When is human rights abuse not human rights abuse? When the U.N. Human Rights Commission is discussing it — or so it seems, judging by that august body’s 59th session, now taking place in Geneva. Founded just after World War II and chaired in its early years by Eleanor Roosevelt, the commission meets but once a year and its tasks are manifold. Over the years, the commission has acquired, among other things, a working group on arbitrary detention, a special rapporteur on the right to education and a special representative on internally displaced persons. Some 3,000 people gather in Geneva for the annual meetings; the commission has issued mandates to investigate 38 countries for human rights abuse.
That’s the official story.
The unofficial story is the series of annual rituals that have come to characterize the commission’s meetings. One of these is the condemnation of Israel. This year there were four such resolutions, one of which passed 50 to 1 (the “1” being the United States) and another of which passed 51 to 1 (ditto). Another ritual is the condemnation of the United States. Last year the other members actually kicked the United States off the commission. This year the United States is back on, but Syria was unable to resist putting forward a proposal to discuss “U.S. war crimes” in Iraq. Nor would any commission session be complete without an organized campaign by China (this year’s is so far successful) to prevent anyone from saying anything mildly unfavorable about anything the Chinese government does.

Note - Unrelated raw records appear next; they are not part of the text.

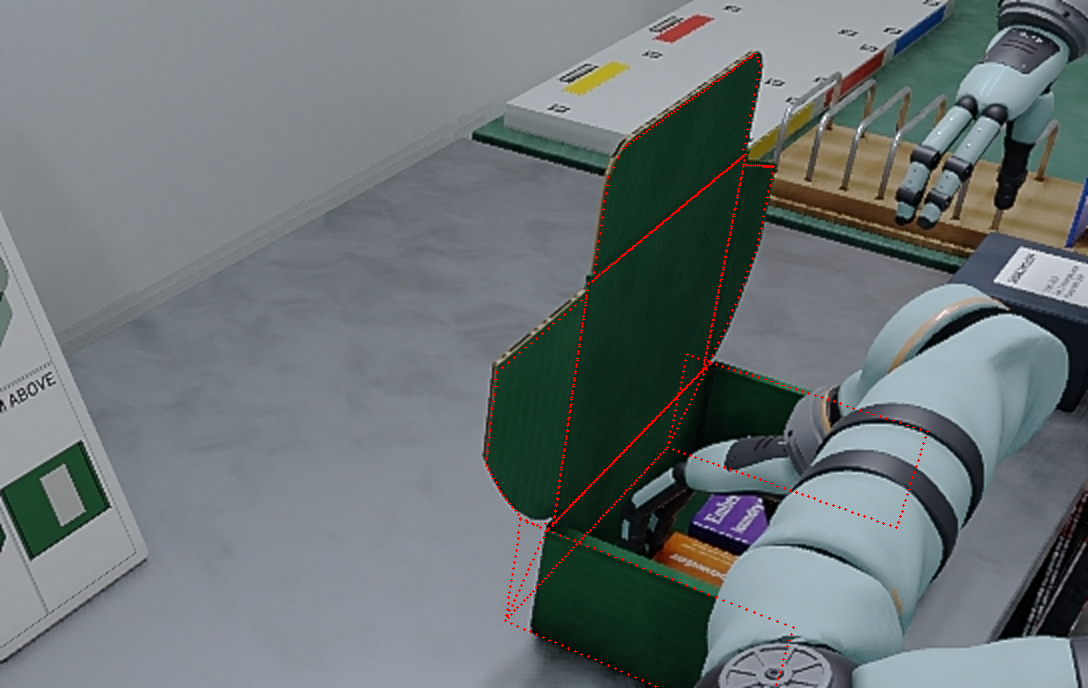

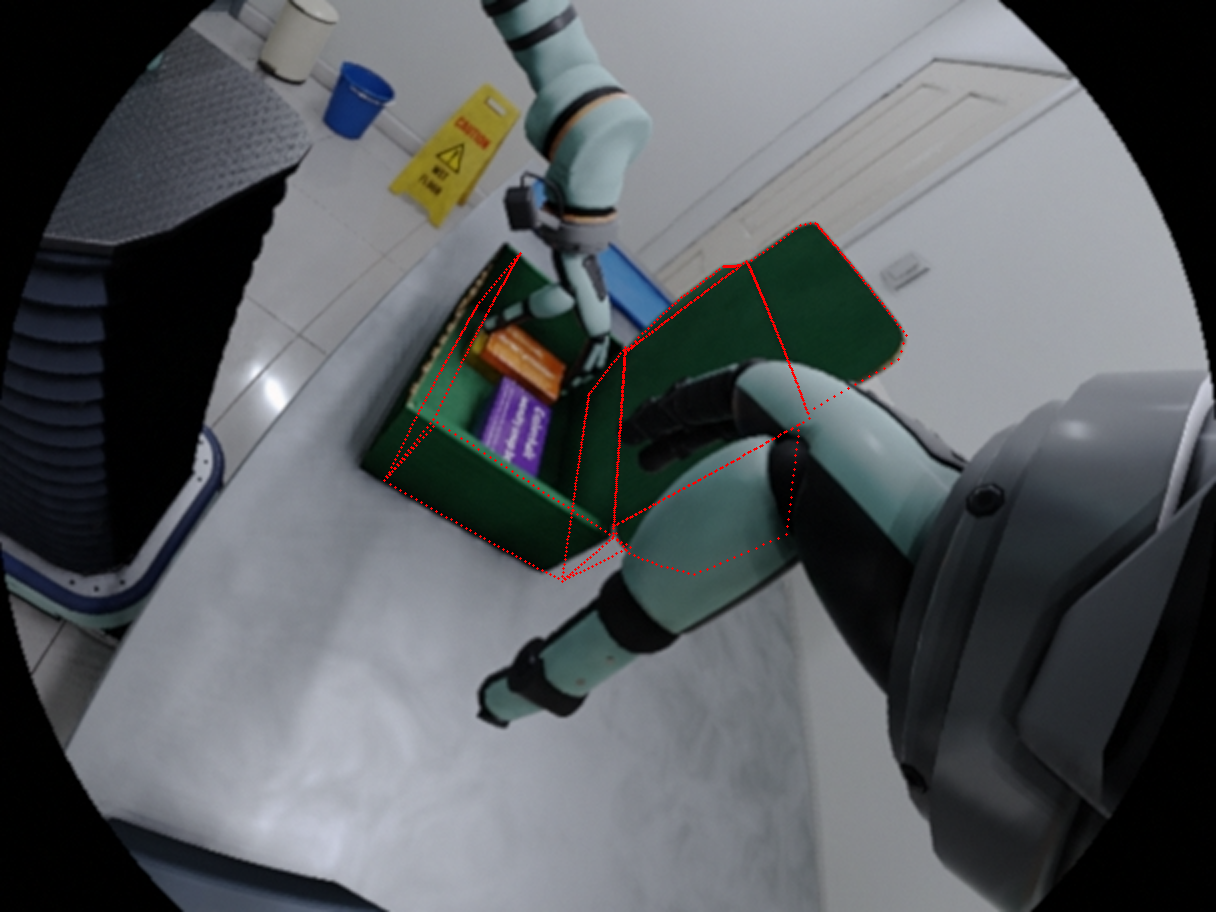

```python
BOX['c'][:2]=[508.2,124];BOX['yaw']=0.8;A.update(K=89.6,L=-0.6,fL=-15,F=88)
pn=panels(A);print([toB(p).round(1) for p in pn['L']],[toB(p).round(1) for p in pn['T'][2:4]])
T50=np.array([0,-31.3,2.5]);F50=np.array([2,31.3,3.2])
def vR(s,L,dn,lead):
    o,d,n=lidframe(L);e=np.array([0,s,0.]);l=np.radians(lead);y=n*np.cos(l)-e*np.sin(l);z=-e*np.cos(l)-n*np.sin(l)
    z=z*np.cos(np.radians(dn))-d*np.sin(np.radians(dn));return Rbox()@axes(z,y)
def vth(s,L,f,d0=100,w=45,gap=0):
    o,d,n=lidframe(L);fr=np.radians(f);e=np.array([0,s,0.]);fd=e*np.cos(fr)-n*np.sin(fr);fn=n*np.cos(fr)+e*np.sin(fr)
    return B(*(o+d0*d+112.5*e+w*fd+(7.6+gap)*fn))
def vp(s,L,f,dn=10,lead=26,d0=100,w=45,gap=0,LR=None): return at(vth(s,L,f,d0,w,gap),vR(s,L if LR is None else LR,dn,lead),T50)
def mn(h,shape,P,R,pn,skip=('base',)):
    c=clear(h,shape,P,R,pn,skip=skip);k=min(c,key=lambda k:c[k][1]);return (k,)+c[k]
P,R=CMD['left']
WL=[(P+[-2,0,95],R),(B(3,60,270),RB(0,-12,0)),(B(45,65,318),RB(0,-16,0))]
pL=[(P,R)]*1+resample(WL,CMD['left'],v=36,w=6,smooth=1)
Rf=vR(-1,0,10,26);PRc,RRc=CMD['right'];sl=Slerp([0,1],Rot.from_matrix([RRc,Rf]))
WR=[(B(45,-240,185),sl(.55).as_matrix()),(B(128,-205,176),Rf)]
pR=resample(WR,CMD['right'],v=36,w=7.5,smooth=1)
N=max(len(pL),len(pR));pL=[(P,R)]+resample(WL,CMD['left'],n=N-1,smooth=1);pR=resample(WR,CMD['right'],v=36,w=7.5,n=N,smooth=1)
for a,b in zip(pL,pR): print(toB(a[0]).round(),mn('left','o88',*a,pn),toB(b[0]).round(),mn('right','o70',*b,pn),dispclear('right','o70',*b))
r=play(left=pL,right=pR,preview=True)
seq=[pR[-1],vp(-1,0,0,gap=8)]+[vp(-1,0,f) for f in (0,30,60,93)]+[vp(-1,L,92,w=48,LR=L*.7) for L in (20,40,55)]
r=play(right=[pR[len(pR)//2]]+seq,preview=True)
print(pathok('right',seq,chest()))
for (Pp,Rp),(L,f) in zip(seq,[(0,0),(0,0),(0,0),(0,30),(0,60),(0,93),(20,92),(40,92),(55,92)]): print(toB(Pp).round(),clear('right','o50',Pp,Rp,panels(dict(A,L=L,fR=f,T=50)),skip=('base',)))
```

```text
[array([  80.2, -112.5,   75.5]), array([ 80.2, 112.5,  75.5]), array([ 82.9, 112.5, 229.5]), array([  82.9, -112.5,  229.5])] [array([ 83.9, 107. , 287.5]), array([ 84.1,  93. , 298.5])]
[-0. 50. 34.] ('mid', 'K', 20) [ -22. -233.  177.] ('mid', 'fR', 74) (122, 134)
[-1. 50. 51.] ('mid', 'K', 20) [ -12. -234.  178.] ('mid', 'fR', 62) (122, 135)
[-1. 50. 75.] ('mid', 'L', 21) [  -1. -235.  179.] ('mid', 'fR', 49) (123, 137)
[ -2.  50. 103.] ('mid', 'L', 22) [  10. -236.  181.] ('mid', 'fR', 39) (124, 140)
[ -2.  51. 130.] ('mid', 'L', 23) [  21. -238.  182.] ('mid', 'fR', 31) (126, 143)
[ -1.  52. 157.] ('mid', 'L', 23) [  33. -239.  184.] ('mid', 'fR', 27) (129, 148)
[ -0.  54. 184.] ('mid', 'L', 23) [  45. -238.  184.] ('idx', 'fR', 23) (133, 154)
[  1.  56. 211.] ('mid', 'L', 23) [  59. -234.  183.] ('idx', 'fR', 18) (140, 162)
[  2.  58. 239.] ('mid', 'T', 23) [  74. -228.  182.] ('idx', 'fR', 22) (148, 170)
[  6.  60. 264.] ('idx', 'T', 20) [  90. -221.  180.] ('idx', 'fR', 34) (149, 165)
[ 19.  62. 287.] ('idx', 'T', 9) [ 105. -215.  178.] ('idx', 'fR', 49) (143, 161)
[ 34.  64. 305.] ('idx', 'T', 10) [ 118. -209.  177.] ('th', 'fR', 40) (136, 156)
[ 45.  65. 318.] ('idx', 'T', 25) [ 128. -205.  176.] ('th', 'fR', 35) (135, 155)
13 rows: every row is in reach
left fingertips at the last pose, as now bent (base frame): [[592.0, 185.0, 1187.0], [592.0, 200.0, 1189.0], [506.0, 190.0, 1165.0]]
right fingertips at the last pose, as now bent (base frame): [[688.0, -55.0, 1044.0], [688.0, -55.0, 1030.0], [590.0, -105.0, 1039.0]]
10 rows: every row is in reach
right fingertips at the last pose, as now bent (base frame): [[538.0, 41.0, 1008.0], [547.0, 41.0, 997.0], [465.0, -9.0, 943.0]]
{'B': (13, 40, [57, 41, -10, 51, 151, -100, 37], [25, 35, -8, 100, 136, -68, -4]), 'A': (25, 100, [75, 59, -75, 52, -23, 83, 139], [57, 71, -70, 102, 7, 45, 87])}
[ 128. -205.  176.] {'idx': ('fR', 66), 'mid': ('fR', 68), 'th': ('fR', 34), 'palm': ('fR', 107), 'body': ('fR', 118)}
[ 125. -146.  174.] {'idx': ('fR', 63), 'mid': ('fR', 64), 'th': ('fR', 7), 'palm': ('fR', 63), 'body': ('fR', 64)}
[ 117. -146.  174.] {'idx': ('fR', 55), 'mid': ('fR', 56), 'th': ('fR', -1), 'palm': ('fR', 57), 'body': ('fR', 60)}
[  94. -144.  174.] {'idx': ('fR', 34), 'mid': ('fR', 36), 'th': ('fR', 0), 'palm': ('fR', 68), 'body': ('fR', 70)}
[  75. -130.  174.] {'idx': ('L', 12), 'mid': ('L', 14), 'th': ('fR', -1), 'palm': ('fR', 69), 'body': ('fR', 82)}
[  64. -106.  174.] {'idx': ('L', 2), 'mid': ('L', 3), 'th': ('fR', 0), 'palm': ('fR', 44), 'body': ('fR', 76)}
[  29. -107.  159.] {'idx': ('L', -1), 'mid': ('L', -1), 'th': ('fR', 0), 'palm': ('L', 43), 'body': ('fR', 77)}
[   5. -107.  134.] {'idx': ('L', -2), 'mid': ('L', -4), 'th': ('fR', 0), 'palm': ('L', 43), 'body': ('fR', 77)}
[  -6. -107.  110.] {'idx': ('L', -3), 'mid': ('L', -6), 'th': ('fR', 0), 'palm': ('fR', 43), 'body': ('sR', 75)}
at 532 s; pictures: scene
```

It is tempting, of course, to blame the country chairing the commission — Libya, that widely known defender of human rights — for its many foibles. But the European Union and the United States aren’t exempt from blame, either. As of yesterday, there was doubt as to whether the United States would even vote in favor of a watered-down condemnation of Russian human rights abuses in Chechnya. The preservation of our relationship with Moscow seems, at the moment, to matter more to the Bush administration than telling the truth about that ugly war. By the time you read this, on the other hand, we may already know whether the United States has succeeded in passing a stronger resolution on Sudan — keeping up the pressure on a country that has lost more than 2 million citizens in a civil war with massive human rights abuse — in the face of a somewhat inexplicable, possibly oil-industry-related, possibly merely mischievous French-led attempt to defeat it.

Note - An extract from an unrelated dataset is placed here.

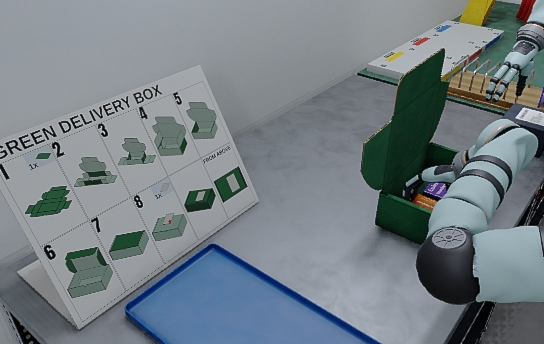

It is not just the politics of the world’s dictatorships that distort the U.N. human rights debate, in other words, but the politics of the world’s great democracies as well. And does it matter? “No” is the easy, short answer: The U.N. Human Rights Commission long ago equivocated itself into moral obscurity and, as a result, lost whatever credibility Eleanor Roosevelt bestowed on it 50 years ago. But the longer, more complicated answer is, unfortunately, “yes”: These sundry resolutions, declarations and rapporteurs matter because they matter to the people involved. It may all be a political game to us — or to the French — but to the Russian or Sudanese governments, any U.N. statement that absolves them of blame for civilian casualties in their respective wars will help legitimize those wars in the eyes of their own people as well as foreigners’, and allow them to continue. Worse, the constant abuse of human rights rhetoric by Western democracies will render it meaningless over time. Most of the world rolls its eyes when we talk about human rights in Iraq. And no wonder: If we fight bitter diplomatic battles to avoid anything that sounds like a condemnation of Russia in Chechnya, we can’t expect to remain credible everywhere else. If France engages in the diplomatic equivalent of guerrilla warfare to avoid sending a human rights investigator to Sudan, no wonder “the West” has gotten such a bad name too.
There’s no doubt that it’s an Alice-through-the-looking-glass world in Geneva. None of the people who created the U.N. Human Rights Commission in the 1940s ever expected its resolutions to be used to justify wars against civilians. Yet that is precisely its tragedy. Although it operates in farcical semi-obscurity, the commission’s decisions have real impact on real people’s lives. On the basis of resolutions made for ludicrous or cynical reasons, wars may be stopped and started, regimes will come and go — and people will live or die.